Q: What was the biggest challenge involved with bringing this book to life?
SMF: Writing a critical historical analysis of a mega institution to provide the context for contemporary activism was very challenging because I did not want to unintentionally give the institution credit for the activism that emerged in this space. The activism is the most important part of this narrative, yet its emergence did not come forth in a linear manner nor separate from an institutional structure. I refer to this challenge as the “circuitous milieu.”

Q: What was the most interesting thing you learned from putting together Power Interrupted?
SMF: At the first UN conference in 1945, the women representatives from Brazil and the Dominican Republic (Bertha Lutz and Minerva Bernardino, respectively) wholeheartedly embraced a feminist agenda while the US representative (Virginia Gildersleeve) publicly distanced herself from the women’s movement. In fact, a 1945 Washington Post article referred to Gildersleeve, in a positive way, as “no feminist thinker.” This discovery was an important reminder about the value of feminist genealogies to contextualize contemporary realities.

Q: What do you think is the book’s most important contribution?
SMF: A key contribution I make in this book is my assertion that the transnational feminist activism I discuss could only be possible in antiracist spaces. Thus, intersectionality gains traction at the UN as part of its agenda against racism by the mid-1990s following the downfall of South African apartheid and the independence of Namibia.

Q: How did you come up with the title?
SMF: I think the UN is a representation of power that is masculinized, racialized, hierarchical, and domineering and is often viewed institutionally as reflecting a US agenda. What antiracist feminist activists have done here is interrupt this power in such a manner that they also challenged a US agenda at the UN.

Q: What is your next project?
SMF: My next project is focused on transitional justice in Peru and about the challenges of building a human rights culture there. I am Peruvian American and like many children of immigrant parents, I often wonder what my life would have been like if my parents never left Peru. Thanks to my provocative conversations with human rights activists and artists in Peru, I have started to think about how social conflicts become obscured through an assertion of being “post-conflict” and about the importance of collective healing from trauma, which mandates challenging an entrenched culture of indifference to people’s pain and experiences with injustice.

Q: What are you reading right now?
SMF: Outside of the reading I do for my job, I have mostly been reading memoirs.

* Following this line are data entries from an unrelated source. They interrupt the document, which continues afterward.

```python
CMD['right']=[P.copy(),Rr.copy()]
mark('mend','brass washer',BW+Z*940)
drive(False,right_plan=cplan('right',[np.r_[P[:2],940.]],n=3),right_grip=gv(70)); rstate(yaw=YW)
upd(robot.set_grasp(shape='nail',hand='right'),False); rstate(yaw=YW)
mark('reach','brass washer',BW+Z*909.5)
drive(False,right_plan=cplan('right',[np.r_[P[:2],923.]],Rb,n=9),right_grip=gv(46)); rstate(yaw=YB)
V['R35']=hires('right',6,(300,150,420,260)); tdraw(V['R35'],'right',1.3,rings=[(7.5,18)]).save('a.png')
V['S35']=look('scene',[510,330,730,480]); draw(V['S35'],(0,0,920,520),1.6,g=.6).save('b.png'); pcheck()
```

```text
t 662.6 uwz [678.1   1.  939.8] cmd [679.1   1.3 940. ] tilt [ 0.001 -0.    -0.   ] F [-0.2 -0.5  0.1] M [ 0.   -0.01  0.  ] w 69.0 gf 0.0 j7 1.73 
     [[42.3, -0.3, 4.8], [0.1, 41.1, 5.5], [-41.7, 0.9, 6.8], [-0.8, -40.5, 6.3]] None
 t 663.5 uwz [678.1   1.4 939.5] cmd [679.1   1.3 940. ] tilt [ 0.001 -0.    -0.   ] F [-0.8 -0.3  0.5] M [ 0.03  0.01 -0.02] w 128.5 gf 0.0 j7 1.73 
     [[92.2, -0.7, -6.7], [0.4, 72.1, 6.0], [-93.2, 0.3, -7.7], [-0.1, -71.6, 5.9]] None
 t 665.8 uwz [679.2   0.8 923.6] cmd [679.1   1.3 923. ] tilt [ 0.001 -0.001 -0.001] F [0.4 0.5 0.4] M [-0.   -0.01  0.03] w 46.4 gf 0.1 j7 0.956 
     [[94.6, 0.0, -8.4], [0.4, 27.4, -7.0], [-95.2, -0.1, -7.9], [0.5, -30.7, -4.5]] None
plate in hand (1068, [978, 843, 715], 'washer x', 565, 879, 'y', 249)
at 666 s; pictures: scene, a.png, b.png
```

At the moment I’m reading Life in Motion: an Unlikely Ballerina by Misty Copeland and prior to that book I read Redefining Realness: My Path to Womanhood, Identity, Love, and So Much More by Janet Mock. In terms of novels though, I cannot recommend And the Mountains Echoed by Khaled Hossein high enough. Everyone I tell to read this book thanks me in the end.

Q: What would you have been if not an academic?
SMF: I’m a very organized person so maybe a party planner or a professional photographer since I love photos.